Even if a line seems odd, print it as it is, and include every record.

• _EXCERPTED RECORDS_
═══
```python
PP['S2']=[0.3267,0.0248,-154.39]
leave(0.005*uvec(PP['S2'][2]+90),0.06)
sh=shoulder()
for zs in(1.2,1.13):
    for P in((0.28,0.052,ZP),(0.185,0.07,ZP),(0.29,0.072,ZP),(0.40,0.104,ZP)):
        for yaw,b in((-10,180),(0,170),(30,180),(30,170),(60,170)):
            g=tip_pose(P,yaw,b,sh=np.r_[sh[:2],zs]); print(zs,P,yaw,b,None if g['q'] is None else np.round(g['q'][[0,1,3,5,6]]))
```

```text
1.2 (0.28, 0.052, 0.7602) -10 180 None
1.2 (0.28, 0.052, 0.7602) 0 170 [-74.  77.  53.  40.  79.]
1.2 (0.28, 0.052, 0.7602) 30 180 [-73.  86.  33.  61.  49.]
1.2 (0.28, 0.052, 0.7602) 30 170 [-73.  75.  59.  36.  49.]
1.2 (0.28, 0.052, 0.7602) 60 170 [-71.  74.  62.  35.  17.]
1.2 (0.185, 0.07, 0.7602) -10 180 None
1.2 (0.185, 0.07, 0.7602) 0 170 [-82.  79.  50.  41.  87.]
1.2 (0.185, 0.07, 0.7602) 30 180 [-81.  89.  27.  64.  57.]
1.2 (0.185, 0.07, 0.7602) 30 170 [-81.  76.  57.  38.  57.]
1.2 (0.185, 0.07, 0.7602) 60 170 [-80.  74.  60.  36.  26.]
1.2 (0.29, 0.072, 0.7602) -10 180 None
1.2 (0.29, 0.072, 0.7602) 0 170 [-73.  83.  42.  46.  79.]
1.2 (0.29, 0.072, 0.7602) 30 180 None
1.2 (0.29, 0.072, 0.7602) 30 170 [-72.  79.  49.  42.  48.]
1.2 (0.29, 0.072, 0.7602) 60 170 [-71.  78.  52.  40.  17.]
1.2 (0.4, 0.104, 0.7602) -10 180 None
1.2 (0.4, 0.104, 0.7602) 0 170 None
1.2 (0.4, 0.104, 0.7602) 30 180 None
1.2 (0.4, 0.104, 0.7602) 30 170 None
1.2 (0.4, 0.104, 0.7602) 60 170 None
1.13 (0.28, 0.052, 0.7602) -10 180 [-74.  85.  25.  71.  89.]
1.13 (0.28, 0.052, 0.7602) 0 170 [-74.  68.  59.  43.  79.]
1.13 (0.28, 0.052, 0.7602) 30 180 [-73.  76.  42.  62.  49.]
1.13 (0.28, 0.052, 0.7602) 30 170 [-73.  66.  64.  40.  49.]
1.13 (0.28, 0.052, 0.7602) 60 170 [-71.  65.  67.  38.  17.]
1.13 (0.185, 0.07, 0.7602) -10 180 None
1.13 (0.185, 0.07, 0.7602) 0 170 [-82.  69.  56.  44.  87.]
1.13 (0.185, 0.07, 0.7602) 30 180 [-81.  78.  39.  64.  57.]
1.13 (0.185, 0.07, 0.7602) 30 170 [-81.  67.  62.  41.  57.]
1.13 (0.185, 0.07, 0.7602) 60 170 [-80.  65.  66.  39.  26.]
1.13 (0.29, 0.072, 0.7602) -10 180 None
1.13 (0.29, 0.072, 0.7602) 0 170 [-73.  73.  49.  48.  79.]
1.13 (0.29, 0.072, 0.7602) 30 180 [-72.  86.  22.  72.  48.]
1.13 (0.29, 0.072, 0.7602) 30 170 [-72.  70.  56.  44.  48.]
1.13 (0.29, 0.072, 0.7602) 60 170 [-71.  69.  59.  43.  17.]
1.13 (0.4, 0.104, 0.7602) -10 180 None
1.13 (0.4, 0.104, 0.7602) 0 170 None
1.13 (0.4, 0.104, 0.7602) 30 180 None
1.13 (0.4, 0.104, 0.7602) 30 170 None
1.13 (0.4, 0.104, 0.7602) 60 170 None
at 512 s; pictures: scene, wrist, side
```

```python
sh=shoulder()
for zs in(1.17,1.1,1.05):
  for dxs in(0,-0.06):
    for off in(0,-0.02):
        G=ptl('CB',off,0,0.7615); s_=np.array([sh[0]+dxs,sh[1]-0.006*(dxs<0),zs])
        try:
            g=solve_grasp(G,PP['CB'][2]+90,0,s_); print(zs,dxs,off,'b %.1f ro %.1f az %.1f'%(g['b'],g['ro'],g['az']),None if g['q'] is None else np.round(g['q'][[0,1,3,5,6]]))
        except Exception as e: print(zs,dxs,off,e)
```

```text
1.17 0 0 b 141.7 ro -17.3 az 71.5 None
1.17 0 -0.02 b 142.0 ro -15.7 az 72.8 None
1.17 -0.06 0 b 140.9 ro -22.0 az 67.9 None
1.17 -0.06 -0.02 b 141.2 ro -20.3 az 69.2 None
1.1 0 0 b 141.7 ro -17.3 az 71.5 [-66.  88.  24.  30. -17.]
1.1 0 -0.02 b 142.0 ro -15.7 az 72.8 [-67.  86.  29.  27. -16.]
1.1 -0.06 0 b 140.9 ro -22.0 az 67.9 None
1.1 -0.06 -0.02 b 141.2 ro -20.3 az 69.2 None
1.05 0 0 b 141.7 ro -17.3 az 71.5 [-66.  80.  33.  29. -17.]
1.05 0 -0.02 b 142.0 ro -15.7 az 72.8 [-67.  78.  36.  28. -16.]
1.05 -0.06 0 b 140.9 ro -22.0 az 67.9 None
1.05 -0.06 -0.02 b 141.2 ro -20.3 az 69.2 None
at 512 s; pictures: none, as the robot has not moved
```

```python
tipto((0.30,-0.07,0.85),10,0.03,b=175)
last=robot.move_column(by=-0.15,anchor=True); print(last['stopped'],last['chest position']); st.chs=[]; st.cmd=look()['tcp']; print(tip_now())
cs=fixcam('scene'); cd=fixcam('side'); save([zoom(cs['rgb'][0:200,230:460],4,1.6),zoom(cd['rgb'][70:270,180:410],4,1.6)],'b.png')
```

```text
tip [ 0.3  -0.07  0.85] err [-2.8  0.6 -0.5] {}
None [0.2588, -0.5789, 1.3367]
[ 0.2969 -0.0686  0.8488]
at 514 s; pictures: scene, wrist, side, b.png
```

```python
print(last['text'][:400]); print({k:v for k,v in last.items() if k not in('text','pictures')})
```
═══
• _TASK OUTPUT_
```python
PP['S2']=[0.3267,0.0248,-154.39]
leave(0.005*uvec(PP['S2'][2]+90),0.06)
sh=shoulder()
for zs in(1.2,1.13):
    for P in((0.28,0.052,ZP),(0.185,0.07,ZP),(0.29,0.072,ZP),(0.40,0.104,ZP)):
        for yaw,b in((-10,180),(0,170),(30,180),(30,170),(60,170)):
            g=tip_pose(P,yaw,b,sh=np.r_[sh[:2],zs]); print(zs,P,yaw,b,None if g['q'] is None else np.round(g['q'][[0,1,3,5,6]]))
```

```text
1.2 (0.28, 0.052, 0.7602) -10 180 None
1.2 (0.28, 0.052, 0.7602) 0 170 [-74.  77.  53.  40.  79.]
1.2 (0.28, 0.052, 0.7602) 30 180 [-73.  86.  33.  61.  49.]
1.2 (0.28, 0.052, 0.7602) 30 170 [-73.  75.  59.  36.  49.]
1.2 (0.28, 0.052, 0.7602) 60 170 [-71.  74.  62.  35.  17.]
1.2 (0.185, 0.07, 0.7602) -10 180 None
1.2 (0.185, 0.07, 0.7602) 0 170 [-82.  79.  50.  41.  87.]
1.2 (0.185, 0.07, 0.7602) 30 180 [-81.  89.  27.  64.  57.]
1.2 (0.185, 0.07, 0.7602) 30 170 [-81.  76.  57.  38.  57.]
1.2 (0.185, 0.07, 0.7602) 60 170 [-80.  74.  60.  36.  26.]
1.2 (0.29, 0.072, 0.7602) -10 180 None
1.2 (0.29, 0.072, 0.7602) 0 170 [-73.  83.  42.  46.  79.]
1.2 (0.29, 0.072, 0.7602) 30 180 None
1.2 (0.29, 0.072, 0.7602) 30 170 [-72.  79.  49.  42.  48.]
1.2 (0.29, 0.072, 0.7602) 60 170 [-71.  78.  52.  40.  17.]
1.2 (0.4, 0.104, 0.7602) -10 180 None
1.2 (0.4, 0.104, 0.7602) 0 170 None
1.2 (0.4, 0.104, 0.7602) 30 180 None
1.2 (0.4, 0.104, 0.7602) 30 170 None
1.2 (0.4, 0.104, 0.7602) 60 170 None
1.13 (0.28, 0.052, 0.7602) -10 180 [-74.  85.  25.  71.  89.]
1.13 (0.28, 0.052, 0.7602) 0 170 [-74.  68.  59.  43.  79.]
1.13 (0.28, 0.052, 0.7602) 30 180 [-73.  76.  42.  62.  49.]
1.13 (0.28, 0.052, 0.7602) 30 170 [-73.  66.  64.  40.  49.]
1.13 (0.28, 0.052, 0.7602) 60 170 [-71.  65.  67.  38.  17.]
1.13 (0.185, 0.07, 0.7602) -10 180 None
1.13 (0.185, 0.07, 0.7602) 0 170 [-82.  69.  56.  44.  87.]
1.13 (0.185, 0.07, 0.7602) 30 180 [-81.  78.  39.  64.  57.]
1.13 (0.185, 0.07, 0.7602) 30 170 [-81.  67.  62.  41.  57.]
1.13 (0.185, 0.07, 0.7602) 60 170 [-80.  65.  66.  39.  26.]
1.13 (0.29, 0.072, 0.7602) -10 180 None
1.13 (0.29, 0.072, 0.7602) 0 170 [-73.  73.  49.  48.  79.]
1.13 (0.29, 0.072, 0.7602) 30 180 [-72.  86.  22.  72.  48.]
1.13 (0.29, 0.072, 0.7602) 30 170 [-72.  70.  56.  44.  48.]
1.13 (0.29, 0.072, 0.7602) 60 170 [-71.  69.  59.  43.  17.]
1.13 (0.4, 0.104, 0.7602) -10 180 None
1.13 (0.4, 0.104, 0.7602) 0 170 None
1.13 (0.4, 0.104, 0.7602) 30 180 None
1.13 (0.4, 0.104, 0.7602) 30 170 None
1.13 (0.4, 0.104, 0.7602) 60 170 None
at 512 s; pictures: scene, wrist, side
```

```python
sh=shoulder()
for zs in(1.17,1.1,1.05):
  for dxs in(0,-0.06):
    for off in(0,-0.02):
        G=ptl('CB',off,0,0.7615); s_=np.array([sh[0]+dxs,sh[1]-0.006*(dxs<0),zs])
        try:
            g=solve_grasp(G,PP['CB'][2]+90,0,s_); print(zs,dxs,off,'b %.1f ro %.1f az %.1f'%(g['b'],g['ro'],g['az']),None if g['q'] is None else np.round(g['q'][[0,1,3,5,6]]))
        except Exception as e: print(zs,dxs,off,e)
```

```text
1.17 0 0 b 141.7 ro -17.3 az 71.5 None
1.17 0 -0.02 b 142.0 ro -15.7 az 72.8 None
1.17 -0.06 0 b 140.9 ro -22.0 az 67.9 None
1.17 -0.06 -0.02 b 141.2 ro -20.3 az 69.2 None
1.1 0 0 b 141.7 ro -17.3 az 71.5 [-66.  88.  24.  30. -17.]
1.1 0 -0.02 b 142.0 ro -15.7 az 72.8 [-67.  86.  29.  27. -16.]
1.1 -0.06 0 b 140.9 ro -22.0 az 67.9 None
1.1 -0.06 -0.02 b 141.2 ro -20.3 az 69.2 None
1.05 0 0 b 141.7 ro -17.3 az 71.5 [-66.  80.  33.  29. -17.]
1.05 0 -0.02 b 142.0 ro -15.7 az 72.8 [-67.  78.  36.  28. -16.]
1.05 -0.06 0 b 140.9 ro -22.0 az 67.9 None
1.05 -0.06 -0.02 b 141.2 ro -20.3 az 69.2 None
at 512 s; pictures: none, as the robot has not moved
```

```python
tipto((0.30,-0.07,0.85),10,0.03,b=175)
last=robot.move_column(by=-0.15,anchor=True); print(last['stopped'],last['chest position']); st.chs=[]; st.cmd=look()['tcp']; print(tip_now())
cs=fixcam('scene'); cd=fixcam('side'); save([zoom(cs['rgb'][0:200,230:460],4,1.6),zoom(cd['rgb'][70:270,180:410],4,1.6)],'b.png')
```

```text
tip [ 0.3  -0.07  0.85] err [-2.8  0.6 -0.5] {}
None [0.2588, -0.5789, 1.3367]
[ 0.2969 -0.0686  0.8488]
at 514 s; pictures: scene, wrist, side, b.png
```

```python
print(last['text'][:400]); print({k:v for k,v in last.items() if k not in('text','pictures')})
```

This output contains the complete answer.